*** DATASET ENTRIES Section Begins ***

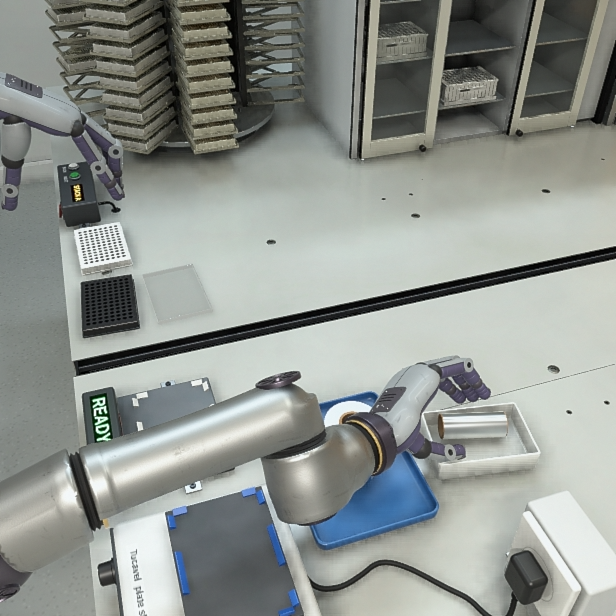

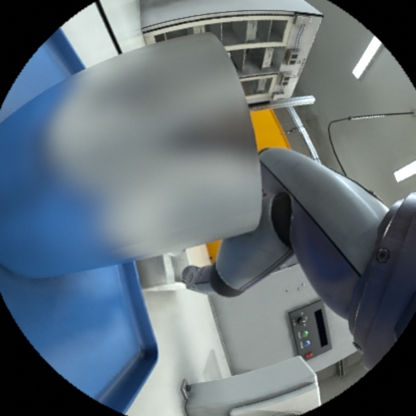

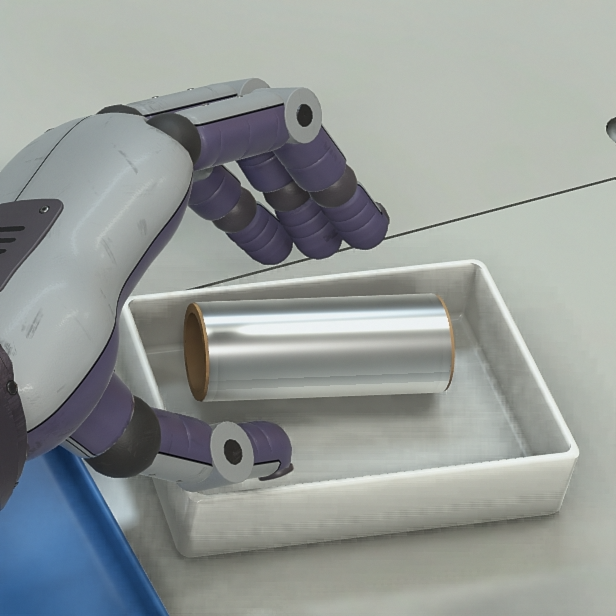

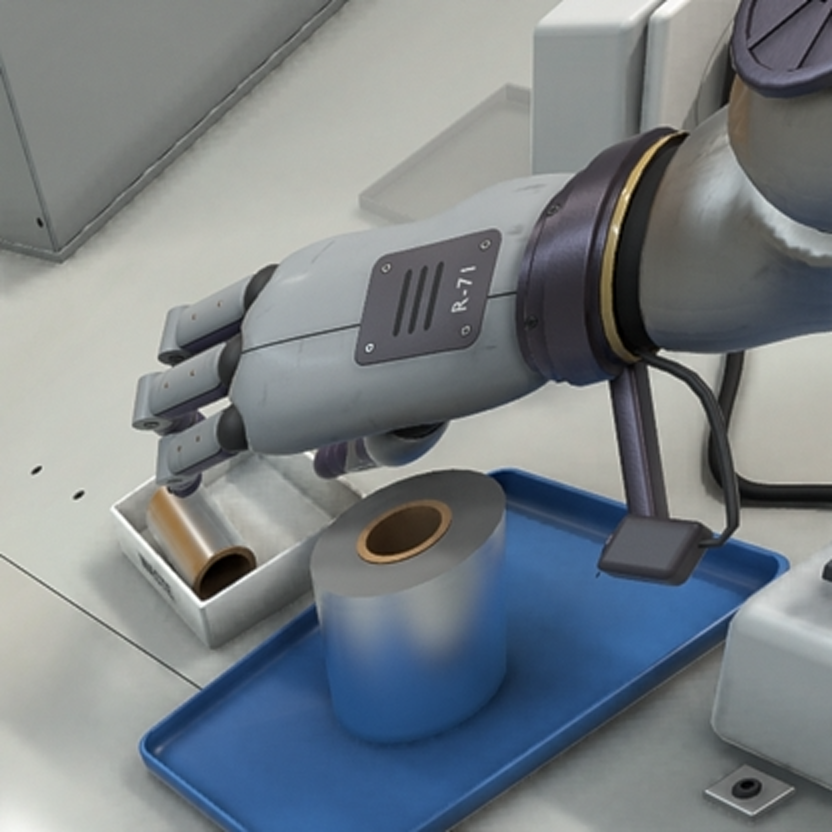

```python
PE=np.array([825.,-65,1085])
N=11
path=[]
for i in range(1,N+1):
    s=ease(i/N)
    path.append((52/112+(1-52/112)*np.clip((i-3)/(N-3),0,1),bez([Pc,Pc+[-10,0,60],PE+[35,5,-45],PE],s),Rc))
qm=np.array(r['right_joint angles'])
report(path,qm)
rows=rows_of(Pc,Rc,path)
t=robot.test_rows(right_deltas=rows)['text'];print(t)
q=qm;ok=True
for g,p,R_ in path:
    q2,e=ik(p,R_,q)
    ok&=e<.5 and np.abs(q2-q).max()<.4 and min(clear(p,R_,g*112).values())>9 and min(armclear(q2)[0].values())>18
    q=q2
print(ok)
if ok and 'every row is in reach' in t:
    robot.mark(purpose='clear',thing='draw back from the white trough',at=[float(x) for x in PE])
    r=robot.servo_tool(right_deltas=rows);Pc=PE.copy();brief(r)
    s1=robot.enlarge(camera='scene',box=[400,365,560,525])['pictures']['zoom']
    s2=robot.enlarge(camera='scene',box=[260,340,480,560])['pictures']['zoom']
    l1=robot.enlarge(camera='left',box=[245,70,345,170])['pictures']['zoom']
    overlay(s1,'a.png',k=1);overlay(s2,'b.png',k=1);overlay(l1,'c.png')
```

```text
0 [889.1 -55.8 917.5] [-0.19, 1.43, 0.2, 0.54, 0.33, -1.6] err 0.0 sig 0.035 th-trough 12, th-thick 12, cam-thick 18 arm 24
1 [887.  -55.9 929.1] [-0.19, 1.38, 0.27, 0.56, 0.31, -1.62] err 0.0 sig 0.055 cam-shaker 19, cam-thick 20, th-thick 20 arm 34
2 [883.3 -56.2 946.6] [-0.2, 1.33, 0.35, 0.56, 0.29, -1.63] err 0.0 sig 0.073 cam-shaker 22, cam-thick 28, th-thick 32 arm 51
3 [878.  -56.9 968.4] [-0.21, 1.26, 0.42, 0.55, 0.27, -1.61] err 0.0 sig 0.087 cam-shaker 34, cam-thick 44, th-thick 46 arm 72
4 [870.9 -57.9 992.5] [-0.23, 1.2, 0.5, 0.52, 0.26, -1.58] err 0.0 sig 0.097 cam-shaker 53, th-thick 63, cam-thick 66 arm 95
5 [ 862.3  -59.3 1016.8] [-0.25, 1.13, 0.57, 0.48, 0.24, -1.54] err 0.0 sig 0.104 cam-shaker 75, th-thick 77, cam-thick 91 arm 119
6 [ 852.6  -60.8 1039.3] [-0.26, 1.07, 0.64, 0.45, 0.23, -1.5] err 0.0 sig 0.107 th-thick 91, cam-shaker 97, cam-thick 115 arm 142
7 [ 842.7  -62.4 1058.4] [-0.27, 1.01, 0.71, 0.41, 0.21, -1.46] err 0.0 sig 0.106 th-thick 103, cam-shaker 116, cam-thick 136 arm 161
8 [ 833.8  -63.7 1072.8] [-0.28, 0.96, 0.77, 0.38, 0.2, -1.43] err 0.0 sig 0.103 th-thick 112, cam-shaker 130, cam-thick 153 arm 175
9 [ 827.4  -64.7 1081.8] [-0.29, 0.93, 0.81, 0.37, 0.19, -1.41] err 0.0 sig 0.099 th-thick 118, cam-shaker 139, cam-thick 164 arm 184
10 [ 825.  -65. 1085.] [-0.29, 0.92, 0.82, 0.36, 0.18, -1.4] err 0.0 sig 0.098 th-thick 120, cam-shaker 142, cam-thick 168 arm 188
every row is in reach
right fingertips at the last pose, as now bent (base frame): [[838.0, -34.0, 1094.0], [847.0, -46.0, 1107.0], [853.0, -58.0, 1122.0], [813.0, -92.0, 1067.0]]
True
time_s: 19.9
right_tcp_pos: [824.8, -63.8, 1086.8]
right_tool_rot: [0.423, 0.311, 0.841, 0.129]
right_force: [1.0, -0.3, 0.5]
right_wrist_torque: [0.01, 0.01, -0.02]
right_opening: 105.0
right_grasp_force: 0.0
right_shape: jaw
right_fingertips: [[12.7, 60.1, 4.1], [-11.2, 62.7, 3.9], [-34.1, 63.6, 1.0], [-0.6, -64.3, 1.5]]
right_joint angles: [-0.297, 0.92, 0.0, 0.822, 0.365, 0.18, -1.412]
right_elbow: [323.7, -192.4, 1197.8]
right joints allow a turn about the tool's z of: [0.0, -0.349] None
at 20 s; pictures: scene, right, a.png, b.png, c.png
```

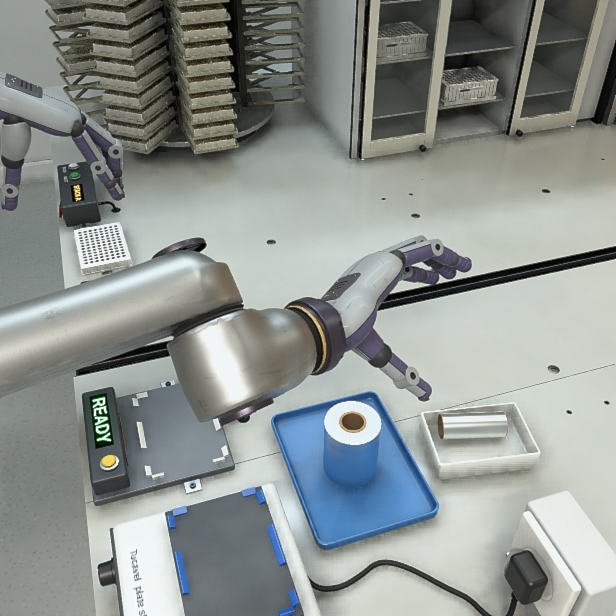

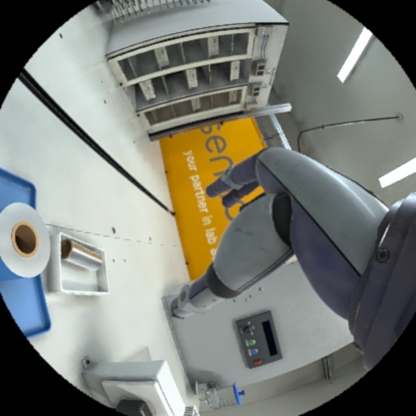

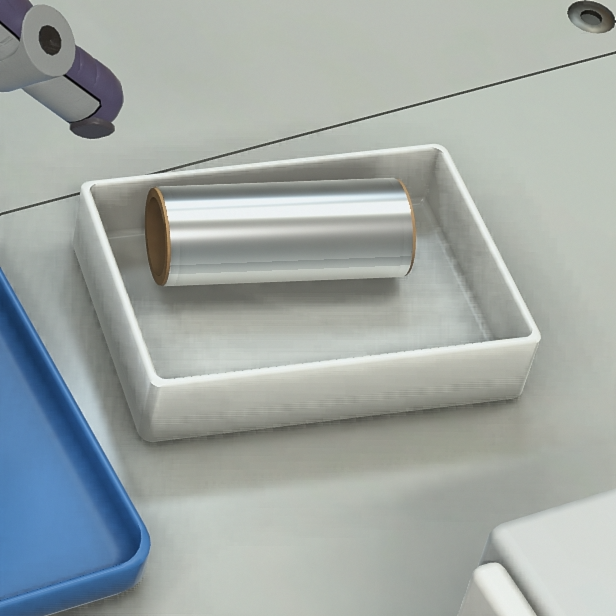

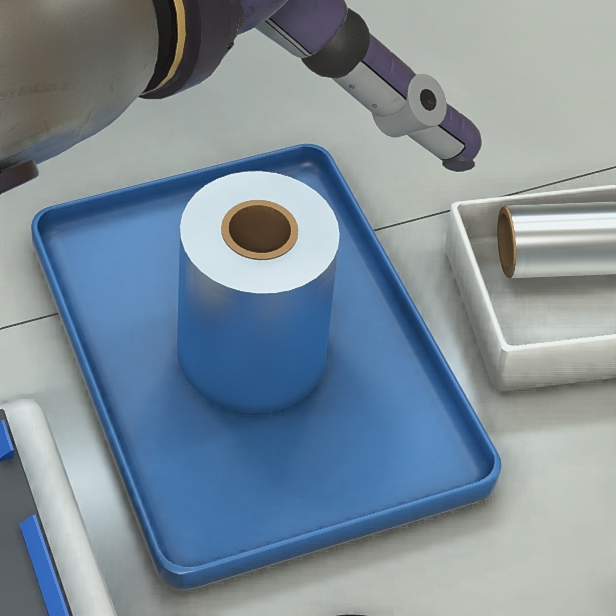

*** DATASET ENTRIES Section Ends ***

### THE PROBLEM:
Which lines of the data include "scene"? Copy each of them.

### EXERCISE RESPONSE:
    s1=robot.enlarge(camera='scene',box=[400,365,560,525])['pictures']['zoom']
    s2=robot.enlarge(camera='scene',box=[260,340,480,560])['pictures']['zoom']
at 20 s; pictures: scene, right, a.png, b.png, c.png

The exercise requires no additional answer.